Cell identity and gene regulation

Cell identity, differentiation potential during organismic development and aberrations leading to malignant phenotypes and developmental abnormalities are all a function of distinct protein compositions. Those result from gene expression programmes that are established, executed and regulated by large protein complexes, dynamic ‘molecular machines’ that govern nucleic acid metabolism with high fidelity. The fact that proteins themselves largely determine a cell’s protein composition leads to complex regulatory networks that involve protein interactions and control of their activity.

Maintenance of genome integrity and faithful execution of gene expression programmes rely on interaction of proteins with nucleic acids, be it in the form of genomic DNA, or RNA on its way to being processed to serve as a template for the translation machinery. Protein-nucleic acid interactions are the single most important aspect of any advanced genetic system.

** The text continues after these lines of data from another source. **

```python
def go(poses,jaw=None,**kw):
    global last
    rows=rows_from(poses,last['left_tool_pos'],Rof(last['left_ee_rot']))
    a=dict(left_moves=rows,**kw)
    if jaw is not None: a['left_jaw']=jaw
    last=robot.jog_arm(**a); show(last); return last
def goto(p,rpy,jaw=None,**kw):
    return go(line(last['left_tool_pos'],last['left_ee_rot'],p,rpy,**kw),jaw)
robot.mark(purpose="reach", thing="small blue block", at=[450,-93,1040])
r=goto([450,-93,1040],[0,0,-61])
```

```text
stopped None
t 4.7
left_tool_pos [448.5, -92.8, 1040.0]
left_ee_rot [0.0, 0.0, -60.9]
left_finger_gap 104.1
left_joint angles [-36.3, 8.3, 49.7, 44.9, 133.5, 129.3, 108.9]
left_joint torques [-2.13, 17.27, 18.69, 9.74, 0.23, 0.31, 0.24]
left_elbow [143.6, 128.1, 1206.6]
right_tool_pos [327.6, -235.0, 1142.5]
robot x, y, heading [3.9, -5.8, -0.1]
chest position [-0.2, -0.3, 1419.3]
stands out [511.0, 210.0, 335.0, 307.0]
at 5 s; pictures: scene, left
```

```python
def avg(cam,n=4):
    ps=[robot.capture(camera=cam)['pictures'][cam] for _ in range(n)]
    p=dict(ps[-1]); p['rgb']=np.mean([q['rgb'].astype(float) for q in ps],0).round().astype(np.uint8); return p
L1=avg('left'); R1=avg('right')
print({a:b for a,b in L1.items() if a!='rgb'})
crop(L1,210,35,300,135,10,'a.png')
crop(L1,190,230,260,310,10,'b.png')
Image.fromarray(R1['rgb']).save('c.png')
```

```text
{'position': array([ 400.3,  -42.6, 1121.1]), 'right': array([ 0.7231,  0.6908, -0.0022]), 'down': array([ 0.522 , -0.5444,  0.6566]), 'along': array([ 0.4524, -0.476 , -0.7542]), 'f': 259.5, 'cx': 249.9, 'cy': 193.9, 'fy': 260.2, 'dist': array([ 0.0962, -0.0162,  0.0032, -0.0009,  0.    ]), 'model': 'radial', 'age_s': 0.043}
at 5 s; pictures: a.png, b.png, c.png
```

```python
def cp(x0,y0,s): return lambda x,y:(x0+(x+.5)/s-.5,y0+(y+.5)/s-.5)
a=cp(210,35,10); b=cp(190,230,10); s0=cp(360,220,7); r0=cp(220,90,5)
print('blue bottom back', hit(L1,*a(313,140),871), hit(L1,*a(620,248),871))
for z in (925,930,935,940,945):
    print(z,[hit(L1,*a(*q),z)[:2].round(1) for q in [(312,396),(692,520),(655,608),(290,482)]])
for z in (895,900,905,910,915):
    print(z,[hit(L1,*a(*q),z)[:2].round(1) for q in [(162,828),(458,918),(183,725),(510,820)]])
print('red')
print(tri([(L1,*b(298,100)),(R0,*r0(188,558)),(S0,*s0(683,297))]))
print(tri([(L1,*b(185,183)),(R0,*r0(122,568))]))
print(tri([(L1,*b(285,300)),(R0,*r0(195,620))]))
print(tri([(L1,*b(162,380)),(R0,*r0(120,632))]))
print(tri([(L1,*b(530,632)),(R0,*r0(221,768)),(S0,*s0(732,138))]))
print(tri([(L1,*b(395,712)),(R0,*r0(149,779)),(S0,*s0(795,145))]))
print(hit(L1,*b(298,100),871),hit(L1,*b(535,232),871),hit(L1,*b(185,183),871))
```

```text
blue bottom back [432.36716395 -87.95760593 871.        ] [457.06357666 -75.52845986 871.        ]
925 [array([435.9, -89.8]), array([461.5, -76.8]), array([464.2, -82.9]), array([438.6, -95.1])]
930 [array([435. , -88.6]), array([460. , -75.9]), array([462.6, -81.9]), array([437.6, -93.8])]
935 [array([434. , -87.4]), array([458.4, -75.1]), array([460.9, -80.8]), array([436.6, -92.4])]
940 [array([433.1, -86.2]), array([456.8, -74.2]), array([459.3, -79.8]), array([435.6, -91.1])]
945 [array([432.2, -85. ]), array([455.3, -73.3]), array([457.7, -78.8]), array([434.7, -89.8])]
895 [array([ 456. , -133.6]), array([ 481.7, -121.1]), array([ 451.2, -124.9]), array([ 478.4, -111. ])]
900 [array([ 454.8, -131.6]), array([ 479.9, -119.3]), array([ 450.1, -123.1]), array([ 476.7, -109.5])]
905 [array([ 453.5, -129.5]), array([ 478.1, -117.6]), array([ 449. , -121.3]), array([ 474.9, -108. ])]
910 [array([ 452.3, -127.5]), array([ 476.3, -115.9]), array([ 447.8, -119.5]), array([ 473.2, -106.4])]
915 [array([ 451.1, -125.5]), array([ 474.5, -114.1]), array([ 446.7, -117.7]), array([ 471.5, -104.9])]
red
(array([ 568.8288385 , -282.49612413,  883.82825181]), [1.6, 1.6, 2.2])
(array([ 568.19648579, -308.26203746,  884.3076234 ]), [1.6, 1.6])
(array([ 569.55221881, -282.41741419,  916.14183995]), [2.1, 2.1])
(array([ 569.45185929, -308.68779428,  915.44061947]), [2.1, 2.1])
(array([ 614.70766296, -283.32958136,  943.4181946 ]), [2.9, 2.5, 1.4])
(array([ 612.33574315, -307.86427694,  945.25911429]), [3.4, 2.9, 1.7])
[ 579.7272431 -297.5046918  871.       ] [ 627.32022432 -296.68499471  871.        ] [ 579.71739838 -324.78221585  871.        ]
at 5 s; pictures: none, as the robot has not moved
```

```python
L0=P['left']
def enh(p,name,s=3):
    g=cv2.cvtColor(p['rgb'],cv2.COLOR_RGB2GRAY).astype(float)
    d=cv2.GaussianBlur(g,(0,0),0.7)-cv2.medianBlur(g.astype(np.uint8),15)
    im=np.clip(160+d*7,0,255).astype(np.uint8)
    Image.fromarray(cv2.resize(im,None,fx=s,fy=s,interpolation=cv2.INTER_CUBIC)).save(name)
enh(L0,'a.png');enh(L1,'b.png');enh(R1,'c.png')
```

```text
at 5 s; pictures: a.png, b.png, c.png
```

Epigenetic principles of gene regulation

Complex protein interactions with eukaryotic genomes define chromatin, a nuclear storage form of DNA that has intrinsic regulatory potential. The architecture of the chromosomes, far from being the result of random coiling of the chromatin fibre, is determined and itself a determinant of the organisation of a cell’s nucleus. Access to the genetic information, be it to transcribe genes, replicate the genome or locate and repair DNA damage involves a large number of enzymes that render chromatin either functionally repressive or permissive. The transcription of DNA in a chromatin environment poses steric and topological problems that are solved by the integrated action of numerous enzymes. Regulators of chromatin structure and the RNA polymerase machinery itself are targeted to genes by a combinatorial system of DNA–binding transcription factors. The resulting RNA is immediately bound by proteins that coordinate its stabilisation, processing, localisation, transport and finally translation into mature protein. However, it is becoming more and more obvious that non-coding, regulatory RNAs are integral parts of chromatin organisation and their expression, processing and interaction with proteins can have profound consequences on chromatin structure and function. Changes of the epigenome play a causal role in both normal and pathological development, including cancer.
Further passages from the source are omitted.